Иосиф согласился взять на дорогу оленьего мяса, как настаивал Иорам. Но и после этого от небольшой, казалось, добычи оставалось ещё пол туши. Мясо завернули в траву и сложили в кожаные мешки, которые оказались за поясом у слепца. Получилось два полных мешка.
– Помочь? – спросил Шаул. – Далеко ваш дом?
– Полный мешок тяжёл, – старик закашлялся, поднимая его на плечо, – но насколько же он легче пустого! Сами донесём.
Они попрощались, договорились встретиться в Гив’е. Миха ещё долго оборачивался и махал рукой Шаулу. А Иосиф, идя за хозяином, думал: можно ли подбирать всех несчастных – вон их сколько кругом! Ну, подай ты нищему, поделись едой, нет ничего – помоги советом. Но не приглашай к себе жить! Что он будет делать в доме со слепцом и сиротой?
Вскоре Иосиф забыл об этой встрече. Слуга радовался дороге и хотел, чтобы она длилась, как можно дольше. Шаул же напротив, шёл мрачный: то ли думал о филистимлянах и погорельцах, то ли понял, что ослиц им уже не найти, а старый Киш не любит такие потери.
Так, занятый каждый своими мыслями, вошли они в попутное селение Алмон.
– Мир приходу твоему! – приветствовал судья и пророк вошедшего через бронзовые ворота красавца-великана.
– Мир и тебе, – ответил Шаул.
Внезапная радость охватила его. Шаул встал на колени и приложил губы к щеке незнакомого старца, потом поднялся и вместе с Иосифом пошёл за этим встретившим их человеком, удивляясь наряженному по-праздничному селению и людям в белых одеждах и венках. Над Алмоном замерло бирюзовое небо.
Войдя в праздничную толпу, они вместе с ней под барабаны и напевы дудочек стали подниматься на Божий холм. Рядом двигались девушки-танцовщицы. Они кружились на ходу, звенели глиняными колокольчиками на ногах и руках и вскидывали над головой связки бубенцов.
Шаул наклонился к старцу и, покраснев, спросил:
– Как бы мне найти провидца?

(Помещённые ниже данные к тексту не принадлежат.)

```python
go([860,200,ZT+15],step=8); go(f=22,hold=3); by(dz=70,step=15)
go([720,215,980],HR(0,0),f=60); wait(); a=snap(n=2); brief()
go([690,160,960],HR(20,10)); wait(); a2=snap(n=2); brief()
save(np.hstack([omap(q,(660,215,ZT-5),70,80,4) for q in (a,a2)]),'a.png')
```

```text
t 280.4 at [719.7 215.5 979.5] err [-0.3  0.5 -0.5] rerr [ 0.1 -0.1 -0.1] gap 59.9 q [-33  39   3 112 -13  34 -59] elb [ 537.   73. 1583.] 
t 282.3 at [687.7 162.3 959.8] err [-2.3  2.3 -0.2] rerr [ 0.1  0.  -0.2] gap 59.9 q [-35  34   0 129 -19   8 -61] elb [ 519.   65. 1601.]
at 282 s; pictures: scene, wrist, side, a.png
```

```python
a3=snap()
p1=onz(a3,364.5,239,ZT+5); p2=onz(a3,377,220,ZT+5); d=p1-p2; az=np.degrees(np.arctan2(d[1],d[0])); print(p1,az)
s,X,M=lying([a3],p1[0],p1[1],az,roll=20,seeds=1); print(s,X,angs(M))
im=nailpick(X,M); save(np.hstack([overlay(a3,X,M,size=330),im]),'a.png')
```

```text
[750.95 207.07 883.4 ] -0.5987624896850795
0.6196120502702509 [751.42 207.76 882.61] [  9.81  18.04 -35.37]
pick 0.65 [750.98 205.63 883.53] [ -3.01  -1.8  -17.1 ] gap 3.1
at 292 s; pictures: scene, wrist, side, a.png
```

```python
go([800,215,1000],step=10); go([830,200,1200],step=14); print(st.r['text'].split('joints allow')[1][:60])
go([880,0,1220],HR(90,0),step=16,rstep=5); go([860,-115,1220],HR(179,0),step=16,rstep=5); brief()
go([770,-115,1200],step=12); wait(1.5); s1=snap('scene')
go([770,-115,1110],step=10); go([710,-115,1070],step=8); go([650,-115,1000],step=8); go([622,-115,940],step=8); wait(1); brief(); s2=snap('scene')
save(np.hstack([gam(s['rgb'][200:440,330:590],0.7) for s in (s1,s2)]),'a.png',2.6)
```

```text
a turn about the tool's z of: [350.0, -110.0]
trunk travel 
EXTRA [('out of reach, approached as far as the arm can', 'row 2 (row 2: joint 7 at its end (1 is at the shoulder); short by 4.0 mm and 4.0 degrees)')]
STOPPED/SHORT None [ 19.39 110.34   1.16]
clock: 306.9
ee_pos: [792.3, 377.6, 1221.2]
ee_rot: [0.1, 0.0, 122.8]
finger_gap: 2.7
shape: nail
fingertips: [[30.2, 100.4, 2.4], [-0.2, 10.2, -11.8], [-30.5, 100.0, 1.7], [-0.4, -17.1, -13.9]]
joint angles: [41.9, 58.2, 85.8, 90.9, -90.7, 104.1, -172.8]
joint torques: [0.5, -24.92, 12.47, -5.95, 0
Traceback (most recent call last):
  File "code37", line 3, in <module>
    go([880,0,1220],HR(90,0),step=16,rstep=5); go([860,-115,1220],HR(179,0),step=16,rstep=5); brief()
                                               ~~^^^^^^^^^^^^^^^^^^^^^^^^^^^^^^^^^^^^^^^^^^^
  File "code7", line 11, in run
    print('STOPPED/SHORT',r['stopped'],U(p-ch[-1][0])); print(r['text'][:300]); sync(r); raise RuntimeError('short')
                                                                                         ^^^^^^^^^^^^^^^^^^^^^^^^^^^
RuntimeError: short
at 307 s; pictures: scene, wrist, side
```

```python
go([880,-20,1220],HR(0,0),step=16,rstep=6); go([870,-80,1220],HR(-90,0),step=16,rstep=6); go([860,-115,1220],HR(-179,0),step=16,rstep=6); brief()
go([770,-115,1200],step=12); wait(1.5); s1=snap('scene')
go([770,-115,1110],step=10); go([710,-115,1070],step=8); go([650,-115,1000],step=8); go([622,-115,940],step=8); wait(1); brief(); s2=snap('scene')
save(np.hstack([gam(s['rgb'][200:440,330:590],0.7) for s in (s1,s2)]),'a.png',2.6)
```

Говорили, что он может прийти в Алмон, но тут, видимо, какой-то праздник.
– Это – я, – на ходу ответил старец. – Меня зовут Шмуэль.
– Как? – из-за веселья вокруг Шаул ничего не слышал.
– Шму-эль.!
– Как нашего судью и пророка, – засмеялся Шаул.
– Нашлись ослицы отца твоего, – крикнул ему Шмуэль.
Тут только Шаул осознал, что этот приветливый человек и есть судья и пророк из Рамы.
За каждым поворотом к шествию присоединялись нарядные дети с зелёными ветками в руках. В утреннем воздухе пахло мёдом, лента широкой, очищенной от щебня дороги вела наверх, к сложенному из громадных камней жертвеннику. Народ всё время прибывал, заполняя склоны Божьего холма.